Recent studies have shown that VNS induces integrated network organization (smaller diameter and eccentricity), a more balanced topology (higher hierarchy: no overload of the central nodes) and less pathological architecture (higher leaf fraction) [73]. VNS treatment leads to more efficient reorganization of functional brain networks (i.e. more integrated) and network structure, and these changes correlate with clinical improvement [73].

Based on these observations, we speculate that early intervention leads to a widespread reorganization of brain networks and impedes the establishment of aberrant circuits linked to the encephalopathic state. These changes may also influence complex processes determining drug resistance and the semiological variability of seizures in epileptic encephalopathies.

The hypothesized large-scale reorganization of brain networks may also explain why VNS not only affects epilepsy but also modifies cognitive and behavioral functions [74].

Reduction of seizure frequency during the critical period of maturation would be expected to reduce, if not prevent, long-lasting changes in neuronal network formation, leading to clinical improvement and improved QOL. The overall clinical improvement that we found in patients with EE was accompanied by improved caregiver QOL, a result that potentially also reduces caregiver burnout and favors a more positive patient-caregiver interaction.

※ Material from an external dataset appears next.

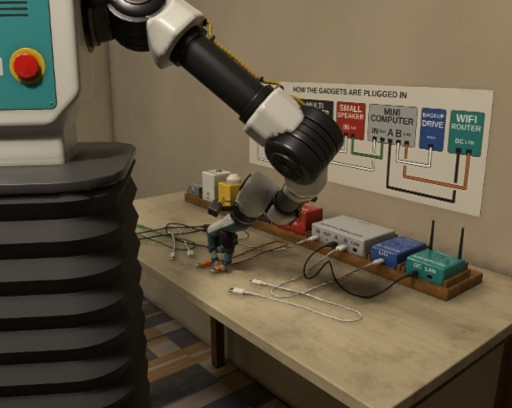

Our data therefore suggest that earlier VNS implantation should be considered in EE with the aim of reducing seizure frequency. Our clinical results are supported by the improved background and interictal activity on EEG after early VNS implantation. Without studies that carefully analyze changes on EEG background activity after VNS implantation, we cannot exclude the possibility that EEG background features could improve through brain maturation alone, particularly in early life. Only further investigation into the direct effects of early VNS implantation on EEG will resolve this issue.

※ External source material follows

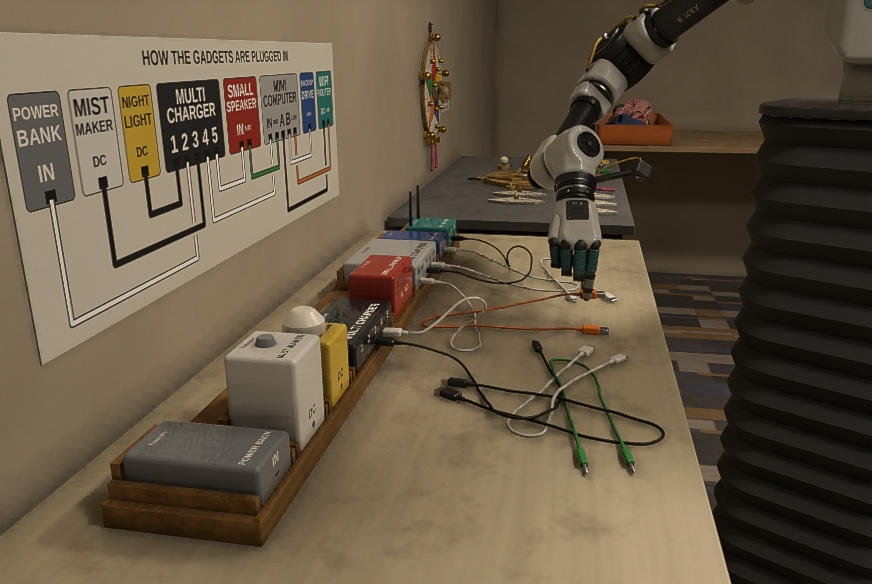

Finally, our study confirms the high tolerability of VNS therapy in very young patients with only one drop-out due to an adverse event (increased seizure frequency), two years after implantation. It is important to emphasize that increased seizures, two years after implantation, may not necessarily be related to VNS given the unpredictable natural course of EE (table 3).

The most important limitation of our study is its retrospective methodology and lack of a control group. However, an advantage of retrospective studies is that results are not predetermined, as all evaluations are based on existing data sources in which both exposure and outcomes are readily available. Furthermore, the results cannot be tailored to the collection of data for a specific therapy. Our study was conducted before the VNS Autostim feature was introduced which may have contributed to the low observed responder rate.

In conclusion,this study confirms the importance of early VNS to treat EE, especially within five years of seizure onset, as this variable is the only significant predictor of favorable clinical outcome. Improved QOL and a minor adverse event profile were noted. VNS implantation should be considered as soon as the electroclinical data reveals EE.

Supplementary material

Summary slides accompanying the manuscript are available at www.epilepticdisorders.com.

Disclosures

None of the authors have any conflicts of interest to disclose. We confirm that we have read the Journal's position on issues involved in ethical publication and affirm that this report is consistent with those guidelines.